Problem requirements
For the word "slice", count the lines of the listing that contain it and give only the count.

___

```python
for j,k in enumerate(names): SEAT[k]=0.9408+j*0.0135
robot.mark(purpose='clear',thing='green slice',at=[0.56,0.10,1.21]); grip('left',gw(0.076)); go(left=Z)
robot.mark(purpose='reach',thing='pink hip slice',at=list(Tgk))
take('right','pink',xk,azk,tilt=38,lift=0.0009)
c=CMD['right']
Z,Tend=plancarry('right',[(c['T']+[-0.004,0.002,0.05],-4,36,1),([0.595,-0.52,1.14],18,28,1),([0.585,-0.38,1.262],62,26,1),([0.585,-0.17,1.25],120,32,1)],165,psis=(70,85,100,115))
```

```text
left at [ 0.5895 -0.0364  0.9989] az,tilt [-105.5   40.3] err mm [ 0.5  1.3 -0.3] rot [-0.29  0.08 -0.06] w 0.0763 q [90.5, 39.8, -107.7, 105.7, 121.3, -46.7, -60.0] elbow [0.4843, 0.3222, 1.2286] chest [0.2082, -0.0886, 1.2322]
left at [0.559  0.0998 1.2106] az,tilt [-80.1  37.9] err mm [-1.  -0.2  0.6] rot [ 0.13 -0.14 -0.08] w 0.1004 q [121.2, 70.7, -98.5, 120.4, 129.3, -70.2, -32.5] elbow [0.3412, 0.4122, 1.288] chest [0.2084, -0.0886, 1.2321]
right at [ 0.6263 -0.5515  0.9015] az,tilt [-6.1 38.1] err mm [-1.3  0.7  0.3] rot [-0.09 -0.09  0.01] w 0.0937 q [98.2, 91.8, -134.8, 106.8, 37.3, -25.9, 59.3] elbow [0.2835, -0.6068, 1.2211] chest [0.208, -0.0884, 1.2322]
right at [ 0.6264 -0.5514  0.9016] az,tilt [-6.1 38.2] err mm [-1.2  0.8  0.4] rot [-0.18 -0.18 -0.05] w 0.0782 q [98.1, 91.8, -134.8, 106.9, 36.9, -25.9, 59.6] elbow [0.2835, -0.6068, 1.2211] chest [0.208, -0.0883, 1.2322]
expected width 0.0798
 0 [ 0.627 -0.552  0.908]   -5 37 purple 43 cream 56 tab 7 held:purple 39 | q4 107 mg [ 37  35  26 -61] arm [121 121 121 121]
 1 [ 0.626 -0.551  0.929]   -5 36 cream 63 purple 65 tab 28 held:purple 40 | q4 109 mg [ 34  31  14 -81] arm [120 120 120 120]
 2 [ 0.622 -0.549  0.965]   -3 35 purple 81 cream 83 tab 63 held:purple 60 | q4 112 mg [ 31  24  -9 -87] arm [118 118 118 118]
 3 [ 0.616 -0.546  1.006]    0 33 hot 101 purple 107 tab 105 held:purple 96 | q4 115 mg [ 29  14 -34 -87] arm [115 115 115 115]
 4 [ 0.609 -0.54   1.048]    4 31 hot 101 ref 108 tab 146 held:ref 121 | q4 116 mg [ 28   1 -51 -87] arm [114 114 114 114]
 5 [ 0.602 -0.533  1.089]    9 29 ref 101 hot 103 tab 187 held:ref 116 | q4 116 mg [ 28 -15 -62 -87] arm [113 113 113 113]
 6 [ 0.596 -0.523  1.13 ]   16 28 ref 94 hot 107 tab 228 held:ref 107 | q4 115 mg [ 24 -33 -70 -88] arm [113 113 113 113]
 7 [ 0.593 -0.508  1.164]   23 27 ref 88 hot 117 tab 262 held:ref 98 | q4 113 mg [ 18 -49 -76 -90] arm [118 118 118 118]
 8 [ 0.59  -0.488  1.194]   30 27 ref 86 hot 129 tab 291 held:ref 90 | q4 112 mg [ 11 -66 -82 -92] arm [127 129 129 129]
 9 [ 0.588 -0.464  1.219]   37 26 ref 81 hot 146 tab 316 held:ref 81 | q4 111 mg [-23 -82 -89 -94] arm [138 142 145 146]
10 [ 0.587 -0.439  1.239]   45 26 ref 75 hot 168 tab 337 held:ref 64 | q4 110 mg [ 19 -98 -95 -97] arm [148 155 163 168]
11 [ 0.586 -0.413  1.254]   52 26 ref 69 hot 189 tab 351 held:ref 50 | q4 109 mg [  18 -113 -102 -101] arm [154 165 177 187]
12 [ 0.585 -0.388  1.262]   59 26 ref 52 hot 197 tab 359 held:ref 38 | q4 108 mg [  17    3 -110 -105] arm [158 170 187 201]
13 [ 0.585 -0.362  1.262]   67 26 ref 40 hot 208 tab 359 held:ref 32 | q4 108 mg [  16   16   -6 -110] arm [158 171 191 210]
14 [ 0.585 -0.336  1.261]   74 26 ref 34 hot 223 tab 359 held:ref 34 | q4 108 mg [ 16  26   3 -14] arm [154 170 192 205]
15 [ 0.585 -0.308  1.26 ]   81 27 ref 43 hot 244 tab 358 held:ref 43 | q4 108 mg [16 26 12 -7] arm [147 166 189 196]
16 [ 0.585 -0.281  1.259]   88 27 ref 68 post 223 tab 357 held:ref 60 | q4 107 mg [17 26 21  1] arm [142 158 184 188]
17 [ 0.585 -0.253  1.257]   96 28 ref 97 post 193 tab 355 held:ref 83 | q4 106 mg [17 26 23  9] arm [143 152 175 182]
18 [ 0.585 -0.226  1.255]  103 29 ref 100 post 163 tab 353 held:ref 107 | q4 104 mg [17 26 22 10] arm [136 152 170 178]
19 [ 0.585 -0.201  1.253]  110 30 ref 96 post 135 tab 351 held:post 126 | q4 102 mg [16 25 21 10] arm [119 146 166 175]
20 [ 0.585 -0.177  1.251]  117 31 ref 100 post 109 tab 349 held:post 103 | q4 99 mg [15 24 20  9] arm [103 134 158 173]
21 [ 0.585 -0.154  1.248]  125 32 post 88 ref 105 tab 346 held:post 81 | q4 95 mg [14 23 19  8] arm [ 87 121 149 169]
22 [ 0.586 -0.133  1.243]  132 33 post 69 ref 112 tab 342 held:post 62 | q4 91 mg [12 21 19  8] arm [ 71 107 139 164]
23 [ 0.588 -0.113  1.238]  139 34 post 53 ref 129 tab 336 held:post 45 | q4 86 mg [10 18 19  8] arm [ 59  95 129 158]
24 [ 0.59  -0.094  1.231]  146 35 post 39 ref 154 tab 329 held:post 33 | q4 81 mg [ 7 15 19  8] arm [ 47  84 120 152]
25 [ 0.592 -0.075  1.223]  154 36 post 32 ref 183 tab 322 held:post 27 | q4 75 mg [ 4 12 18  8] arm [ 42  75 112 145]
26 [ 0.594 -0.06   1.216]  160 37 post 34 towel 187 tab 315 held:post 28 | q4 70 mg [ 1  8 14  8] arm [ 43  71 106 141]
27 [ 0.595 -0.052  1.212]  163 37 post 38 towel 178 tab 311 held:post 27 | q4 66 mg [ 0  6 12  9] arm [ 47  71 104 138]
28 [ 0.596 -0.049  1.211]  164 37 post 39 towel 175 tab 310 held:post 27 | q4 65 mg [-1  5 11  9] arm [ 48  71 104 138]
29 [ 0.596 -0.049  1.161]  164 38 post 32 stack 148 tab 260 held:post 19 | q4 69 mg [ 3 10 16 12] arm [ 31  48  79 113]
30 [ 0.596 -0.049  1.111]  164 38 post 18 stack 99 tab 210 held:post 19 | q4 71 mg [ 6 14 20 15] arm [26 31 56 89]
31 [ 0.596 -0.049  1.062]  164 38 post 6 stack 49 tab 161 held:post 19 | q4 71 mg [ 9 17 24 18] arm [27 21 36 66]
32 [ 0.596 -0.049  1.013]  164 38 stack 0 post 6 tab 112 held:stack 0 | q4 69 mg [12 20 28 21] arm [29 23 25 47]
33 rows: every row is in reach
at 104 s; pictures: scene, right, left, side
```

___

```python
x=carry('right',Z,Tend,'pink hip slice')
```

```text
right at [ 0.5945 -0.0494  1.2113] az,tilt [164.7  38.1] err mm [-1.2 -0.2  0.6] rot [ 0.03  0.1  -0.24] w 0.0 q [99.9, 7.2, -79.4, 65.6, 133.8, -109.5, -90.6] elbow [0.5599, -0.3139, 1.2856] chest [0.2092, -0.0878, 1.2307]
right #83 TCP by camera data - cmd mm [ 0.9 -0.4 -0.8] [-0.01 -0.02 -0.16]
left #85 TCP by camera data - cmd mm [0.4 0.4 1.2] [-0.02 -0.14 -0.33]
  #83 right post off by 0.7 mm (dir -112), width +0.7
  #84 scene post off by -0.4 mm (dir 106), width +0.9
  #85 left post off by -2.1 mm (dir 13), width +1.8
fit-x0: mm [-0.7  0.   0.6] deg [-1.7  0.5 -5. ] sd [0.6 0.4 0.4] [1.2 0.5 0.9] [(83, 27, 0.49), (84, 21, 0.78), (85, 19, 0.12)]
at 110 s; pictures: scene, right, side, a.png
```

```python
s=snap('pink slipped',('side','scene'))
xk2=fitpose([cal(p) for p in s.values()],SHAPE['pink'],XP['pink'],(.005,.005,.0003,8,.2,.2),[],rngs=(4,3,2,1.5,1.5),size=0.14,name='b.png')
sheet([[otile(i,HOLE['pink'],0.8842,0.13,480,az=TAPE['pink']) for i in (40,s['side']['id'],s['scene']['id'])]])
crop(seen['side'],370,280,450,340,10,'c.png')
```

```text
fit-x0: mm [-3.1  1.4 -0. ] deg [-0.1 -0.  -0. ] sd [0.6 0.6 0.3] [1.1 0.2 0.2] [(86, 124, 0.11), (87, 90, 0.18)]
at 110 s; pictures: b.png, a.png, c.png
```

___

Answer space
3